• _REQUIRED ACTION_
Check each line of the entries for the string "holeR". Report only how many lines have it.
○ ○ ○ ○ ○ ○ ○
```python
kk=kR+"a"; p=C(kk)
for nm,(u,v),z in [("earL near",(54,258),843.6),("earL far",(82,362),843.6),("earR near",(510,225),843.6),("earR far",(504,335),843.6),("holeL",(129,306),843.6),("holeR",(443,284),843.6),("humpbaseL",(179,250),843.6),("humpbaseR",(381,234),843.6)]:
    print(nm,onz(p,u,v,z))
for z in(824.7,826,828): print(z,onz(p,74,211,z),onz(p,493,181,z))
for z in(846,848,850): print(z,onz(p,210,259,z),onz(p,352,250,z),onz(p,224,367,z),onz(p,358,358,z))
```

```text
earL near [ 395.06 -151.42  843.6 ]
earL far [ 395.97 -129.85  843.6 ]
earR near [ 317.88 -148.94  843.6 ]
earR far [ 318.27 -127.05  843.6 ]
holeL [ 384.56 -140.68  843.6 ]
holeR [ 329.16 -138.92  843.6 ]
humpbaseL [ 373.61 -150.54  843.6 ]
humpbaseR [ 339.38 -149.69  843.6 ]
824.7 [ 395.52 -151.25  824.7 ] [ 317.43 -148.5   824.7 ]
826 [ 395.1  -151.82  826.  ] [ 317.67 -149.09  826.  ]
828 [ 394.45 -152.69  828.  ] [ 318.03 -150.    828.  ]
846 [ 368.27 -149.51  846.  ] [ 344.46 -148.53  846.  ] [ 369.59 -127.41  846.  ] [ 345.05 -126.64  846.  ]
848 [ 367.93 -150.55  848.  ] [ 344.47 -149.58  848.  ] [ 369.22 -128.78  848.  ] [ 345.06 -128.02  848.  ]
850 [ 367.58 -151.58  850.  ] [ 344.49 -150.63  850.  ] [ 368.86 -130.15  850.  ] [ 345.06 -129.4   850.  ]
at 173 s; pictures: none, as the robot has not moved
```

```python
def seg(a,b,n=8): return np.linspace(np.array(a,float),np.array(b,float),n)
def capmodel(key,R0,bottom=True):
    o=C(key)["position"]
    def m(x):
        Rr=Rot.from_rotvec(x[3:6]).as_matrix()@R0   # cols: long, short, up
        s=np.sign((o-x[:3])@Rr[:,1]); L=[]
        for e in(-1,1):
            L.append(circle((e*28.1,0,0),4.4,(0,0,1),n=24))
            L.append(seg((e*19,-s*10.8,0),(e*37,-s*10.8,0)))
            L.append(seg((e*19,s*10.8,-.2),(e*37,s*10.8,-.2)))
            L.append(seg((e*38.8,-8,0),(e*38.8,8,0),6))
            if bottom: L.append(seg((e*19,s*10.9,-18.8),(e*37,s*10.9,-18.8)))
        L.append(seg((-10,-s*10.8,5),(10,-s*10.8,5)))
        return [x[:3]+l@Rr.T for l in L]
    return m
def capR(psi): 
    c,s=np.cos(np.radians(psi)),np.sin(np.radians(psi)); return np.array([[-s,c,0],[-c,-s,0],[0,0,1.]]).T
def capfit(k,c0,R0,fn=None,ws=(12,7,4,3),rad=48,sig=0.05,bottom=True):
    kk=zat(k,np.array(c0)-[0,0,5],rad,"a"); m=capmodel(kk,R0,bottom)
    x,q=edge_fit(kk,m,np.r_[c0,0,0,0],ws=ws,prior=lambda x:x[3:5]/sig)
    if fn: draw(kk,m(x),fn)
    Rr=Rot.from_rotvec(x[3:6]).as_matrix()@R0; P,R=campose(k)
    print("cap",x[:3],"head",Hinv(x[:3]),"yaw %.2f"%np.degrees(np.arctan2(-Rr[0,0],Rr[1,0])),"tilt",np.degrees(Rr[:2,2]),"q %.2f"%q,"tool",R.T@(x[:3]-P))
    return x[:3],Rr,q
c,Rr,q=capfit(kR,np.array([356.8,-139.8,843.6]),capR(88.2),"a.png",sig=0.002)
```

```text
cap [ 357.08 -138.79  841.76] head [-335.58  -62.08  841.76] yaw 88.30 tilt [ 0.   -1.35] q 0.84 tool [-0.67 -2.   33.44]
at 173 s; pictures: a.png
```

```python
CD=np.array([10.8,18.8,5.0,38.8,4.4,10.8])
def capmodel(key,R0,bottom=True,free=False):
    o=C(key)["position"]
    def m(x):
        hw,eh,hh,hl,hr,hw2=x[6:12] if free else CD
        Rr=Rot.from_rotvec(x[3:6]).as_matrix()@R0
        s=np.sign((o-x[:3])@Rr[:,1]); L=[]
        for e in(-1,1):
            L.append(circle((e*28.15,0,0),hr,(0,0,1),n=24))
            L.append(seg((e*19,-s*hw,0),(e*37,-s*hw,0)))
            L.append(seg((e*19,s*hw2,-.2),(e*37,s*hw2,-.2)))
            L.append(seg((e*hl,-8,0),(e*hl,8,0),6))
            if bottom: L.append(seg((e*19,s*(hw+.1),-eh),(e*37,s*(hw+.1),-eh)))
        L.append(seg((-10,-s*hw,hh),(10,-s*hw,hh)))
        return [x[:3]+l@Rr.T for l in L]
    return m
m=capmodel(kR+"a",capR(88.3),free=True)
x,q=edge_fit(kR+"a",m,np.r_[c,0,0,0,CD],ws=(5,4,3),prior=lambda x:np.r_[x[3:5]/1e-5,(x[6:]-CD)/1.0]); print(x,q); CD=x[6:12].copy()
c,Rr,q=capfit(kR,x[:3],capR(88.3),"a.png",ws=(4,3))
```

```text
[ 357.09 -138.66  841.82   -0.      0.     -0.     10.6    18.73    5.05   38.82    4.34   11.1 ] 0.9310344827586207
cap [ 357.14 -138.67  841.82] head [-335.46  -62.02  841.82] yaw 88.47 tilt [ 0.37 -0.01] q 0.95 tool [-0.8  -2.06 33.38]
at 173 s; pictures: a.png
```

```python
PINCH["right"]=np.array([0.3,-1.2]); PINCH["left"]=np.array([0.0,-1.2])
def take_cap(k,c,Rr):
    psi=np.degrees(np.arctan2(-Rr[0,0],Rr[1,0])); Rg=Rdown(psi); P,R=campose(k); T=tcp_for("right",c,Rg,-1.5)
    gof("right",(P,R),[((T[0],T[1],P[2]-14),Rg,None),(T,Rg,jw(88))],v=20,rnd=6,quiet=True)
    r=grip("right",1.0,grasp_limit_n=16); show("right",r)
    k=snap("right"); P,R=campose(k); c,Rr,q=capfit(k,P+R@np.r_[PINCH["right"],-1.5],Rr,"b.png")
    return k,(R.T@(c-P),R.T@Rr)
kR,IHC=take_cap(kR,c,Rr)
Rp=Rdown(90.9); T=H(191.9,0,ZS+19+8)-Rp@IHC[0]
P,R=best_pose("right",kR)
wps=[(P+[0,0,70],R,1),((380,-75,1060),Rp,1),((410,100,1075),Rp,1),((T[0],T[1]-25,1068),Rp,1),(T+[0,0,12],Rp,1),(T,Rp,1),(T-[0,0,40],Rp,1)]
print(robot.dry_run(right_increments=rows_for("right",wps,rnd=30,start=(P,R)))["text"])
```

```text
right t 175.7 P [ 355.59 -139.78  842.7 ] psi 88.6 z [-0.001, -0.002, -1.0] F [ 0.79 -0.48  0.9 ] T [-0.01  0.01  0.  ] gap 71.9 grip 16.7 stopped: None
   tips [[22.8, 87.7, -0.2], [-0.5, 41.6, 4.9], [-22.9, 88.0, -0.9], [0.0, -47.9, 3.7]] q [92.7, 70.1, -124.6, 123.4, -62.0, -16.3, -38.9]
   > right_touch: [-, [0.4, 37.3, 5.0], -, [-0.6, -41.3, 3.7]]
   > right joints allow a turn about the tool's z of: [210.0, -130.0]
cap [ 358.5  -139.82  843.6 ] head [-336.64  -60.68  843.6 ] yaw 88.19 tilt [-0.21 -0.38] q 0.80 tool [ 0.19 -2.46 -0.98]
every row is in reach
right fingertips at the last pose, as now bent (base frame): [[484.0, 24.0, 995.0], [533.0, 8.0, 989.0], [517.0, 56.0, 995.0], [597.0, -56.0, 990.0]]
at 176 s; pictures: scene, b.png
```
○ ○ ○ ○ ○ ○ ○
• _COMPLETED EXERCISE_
2